• atMoonPhase
  • atRiseSet
  • atMjdRiseSet
  • atHourAngle
  • atDateToEpoch
  • atEpochToDate
  • atDayOfYear
  • atJulDay
  • atMst
  • atNextNewMoon
  • atNextFullMoon
  • atEphemeris

       Ephemeris routines based on Jeff Munn's IRAF routines
    
    
    
    

    atMoonPhase

    DESCRIPTION:
    
    Compute the phase of the moon (0.0 = new, 1.0 = full) formula from Jean Meeus's Astronomical Formula for Calculators, 3rd Edition, pp. 155). This routine was originally called illuminated_fraction
    SIGNATURE:
      
      double atMoonPhase(
        double moon_long,	/* Moon's ecliptic longitude (degrees) */
        double moon_lat,	/* Moon's ecliptic latitude (degrees)  */
        double sun_long)	/* Sun's longitude (degrees)           */
    

    atRiseSet

    DESCRIPTION:
    
    Returns the local time of rise or set for an object with the specified ra and dec, at a site with the specified latitide and longitude and time zone, for the given Julian epoch. Rising and setting are defined with respect to the specified zenith distance. Returns -1 if object doesn't rise or set (formula from Astronomical Formulae for Calculators, 3rd edition, Jean Meeus, p. 47 and Astronomical Almanac 1989, p. A12).
    
    SIGNATURE:
      
      double atRiseSet (
        double ra,		/* Right ascension (degrees)                   */
        double dec,		/* declination (degrees)                       */
        double longitude,	/* Earth west longitude (degrees)              */
        double latitude,	/* Earth latitude (degrees)                    */
        double epoch,		/* Julian epoch                                */ 
        int	 time_zone,	/* Time zone                                   */
        double zd,		/* Zenith distance defining rising and setting */
        int	 which)		/* Which phenomenom (RISE or SET)              */
    

    atMjdRiseSet

    DESCRIPTION:
    
    Returns the local time of rise or set for an object with the specified ra and dec, at a site with the specified latitide and longitude and time zone, for the given MJD. Rising and setting are defined with respect to the specified zenith distance. Returns -1 if object doesn't rise or set (formula from Astronomical Formulae for Calculators, 3rd edition, Jean Meeus, p. 47 and Astronomical Almanac 1989, p. A12).
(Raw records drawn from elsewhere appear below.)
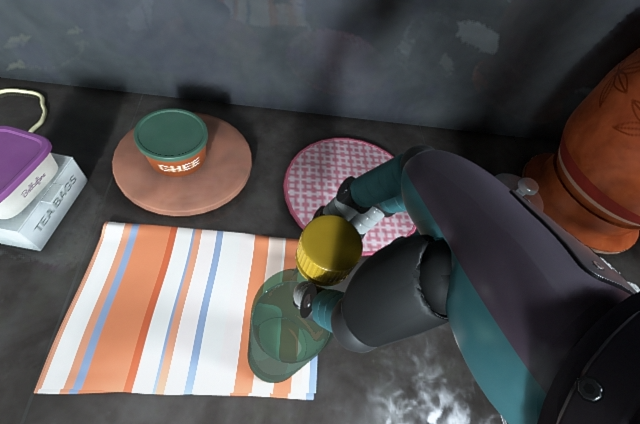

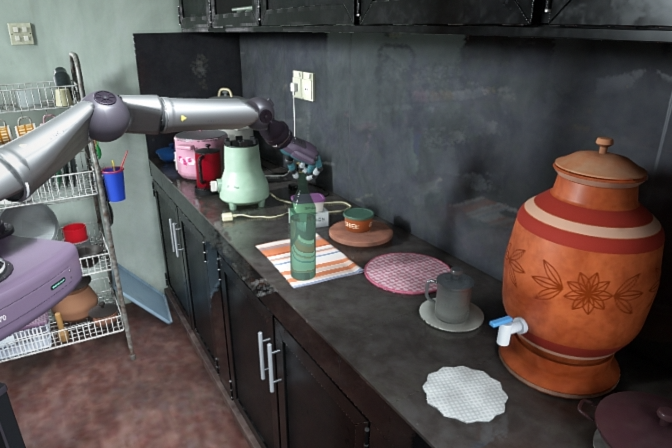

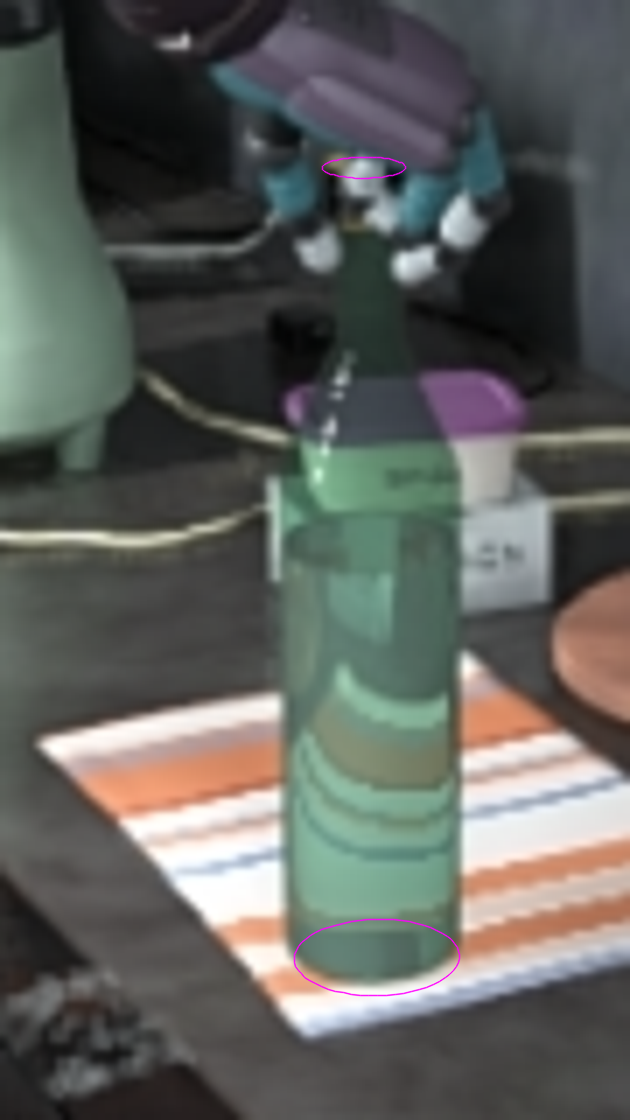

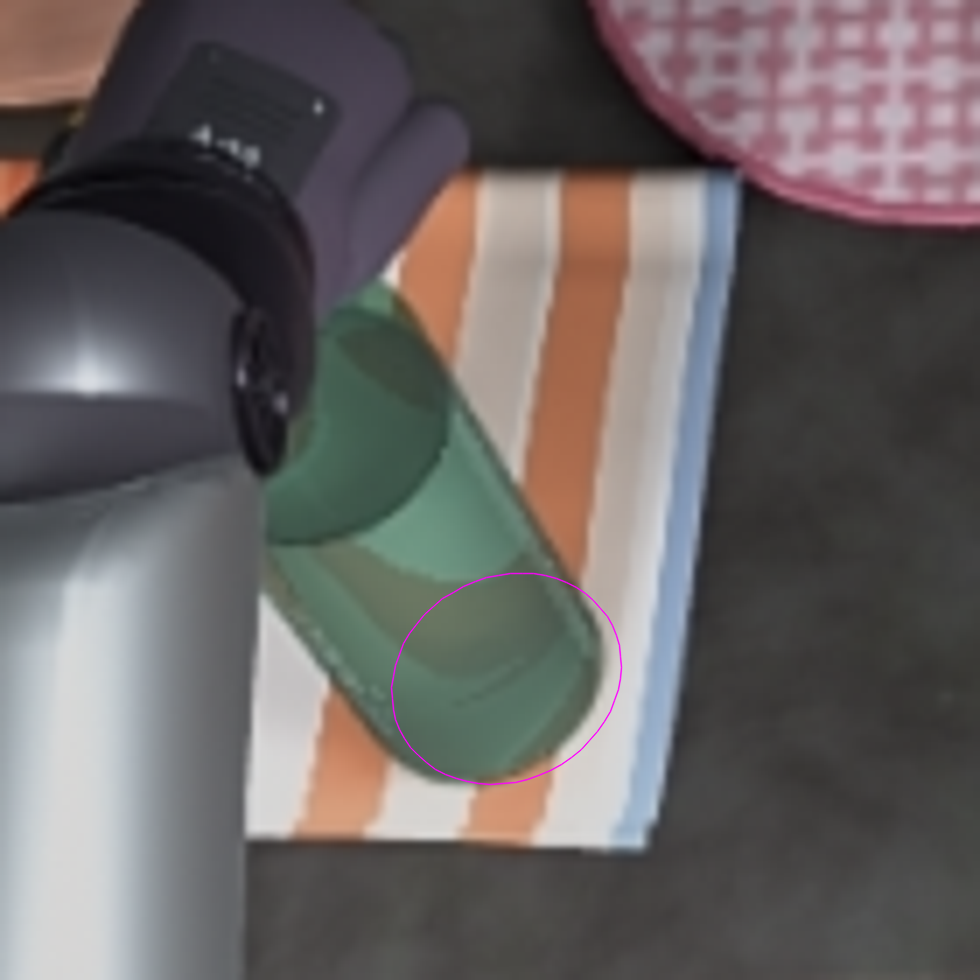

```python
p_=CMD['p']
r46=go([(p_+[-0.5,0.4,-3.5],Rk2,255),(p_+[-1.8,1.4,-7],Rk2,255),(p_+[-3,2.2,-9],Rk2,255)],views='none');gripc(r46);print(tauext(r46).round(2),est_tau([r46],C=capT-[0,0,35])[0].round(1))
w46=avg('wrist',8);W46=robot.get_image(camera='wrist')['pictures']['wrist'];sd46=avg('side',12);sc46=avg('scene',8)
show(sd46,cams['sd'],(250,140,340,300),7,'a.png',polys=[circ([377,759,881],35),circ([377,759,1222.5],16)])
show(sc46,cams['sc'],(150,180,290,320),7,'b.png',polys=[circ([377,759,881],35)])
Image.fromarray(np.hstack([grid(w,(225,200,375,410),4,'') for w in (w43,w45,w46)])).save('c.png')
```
Default is to return time in MJD at Greenwich for night of int(mjd given).
    
    SIGNATURE:
      
      double atMjdRiseSet (
        double ra,		/* Right ascension (degrees)                   */
        double dec,		/* declination (degrees)                       */
        double longitude,	/* Earth west longitude (degrees)              */
        double latitude,	/* Earth latitude (degrees)                    */
        double mjd,		/* Modified Julian Date                        */ 
        int	 time_zone,	/* Time zone (always pos.                      */
        double zd,		/* Zenith distance defining rising and setting */
        int	 which)		/* Which phenomenom (RISE or SET)              */
    

    atHourAngle

    DESCRIPTION:
    
    
    Returns the hour angle (in degrees) for the specified declination, earth latitide, and zenith distance. Returns -1 if no solution (object never reaches that hour angle). Formula from Astronomical Formulae for Calculators, 3rd edition, Jean Meeus, p. 47.
    SIGNATURE:
      
      double atHourAngle (
        double zd,		/* Zenith distance (degrees from pole) */
        double dec,		/* declination (degrees)               */
        double latitude)	/* Earth latitude (degrees)            */
    

    atDateToEpoch

    DESCRIPTION:
    
    atDateToEpoch -- Convert Gregorian date and solar mean time to a Julian epoch. A Julian epoch has 365.25 days per year and 24 hours per day.
    SIGNATURE:
      
      void atDateToEpoch (
        int	year,			/* Year                                     */
        int	month,			/* Month (1-12)                             */
        int	day,			/* Day of month                             */
        double ut,			/* Universal time for date (mean solar day) */
        double* epoch)		/* Julian epoch                             */
    

    atEpochToDate

    DESCRIPTION:
    
    Convert a Julian epoch to year, month, day, and time.
    
    SIGNATURE:
      
      void atEpochToDate (
        double epoch,			/* Julian epoch            */
        int*	year,			/* Year                    */
        int*	month,			/* Month (1-12)            */
        int*	day,			/* Day of month            */
        double* ut)			/* Universal time for date */
    

    atDayOfYear

    DESCRIPTION:
    
    atDayOfYear -- The day number for the given year is returned.
    
    SIGNATURE:
      
      int atDayOfYear (
        int	year,			/* Year         */
        int	month,			/* Month (1-12) */
        int	day)			/* Day of month */
    

    atJulDay

    DESCRIPTION:
    
    atJulday -- Convert epoch to Julian day.
    SIGNATURE:
      
      double atJulday (double epoch)
    

    atMst

    DESCRIPTION:
    
    Mean sidereal time (hours) of the epoch at the given longitude. This procedure may be used to optain Greenwich Mean Sidereal Time (GMST) by setting the longitude to 0.
    SIGNATURE:
      
      double atMst (
        double epoch,		/* Epoch                */
        double longitude)	/* Longitude in degrees */
    

    atNextNewMoon

      DESCRIPTION: Return a time stamp of the next new moon
    
    Start at the time given by beginTime and step by deltaHours. The returned TSTAMP is the time of the first minimum of the separation between the moon and Sun. deltaHours defaults to 1 hour.
    SIGNATURE:
      TSTAMP *atNextNewMoon(
      		      TSTAMP *beginTime,
      		      float deltaHours
      		      )
    

    atNextFullMoon

      DESCRIPTION: Return a time stamp of the next full moon
    
    Start at the time given by beginTime and step by deltaHours. The returned TSTAMP is the time of the first minimum of the separation between the moon and Sun. deltaHours defaults to 1 hour.
    SIGNATURE:
      TSTAMP *atNextFullMoon(
      		      TSTAMP *beginTime,
      		      float deltaHours
      		      )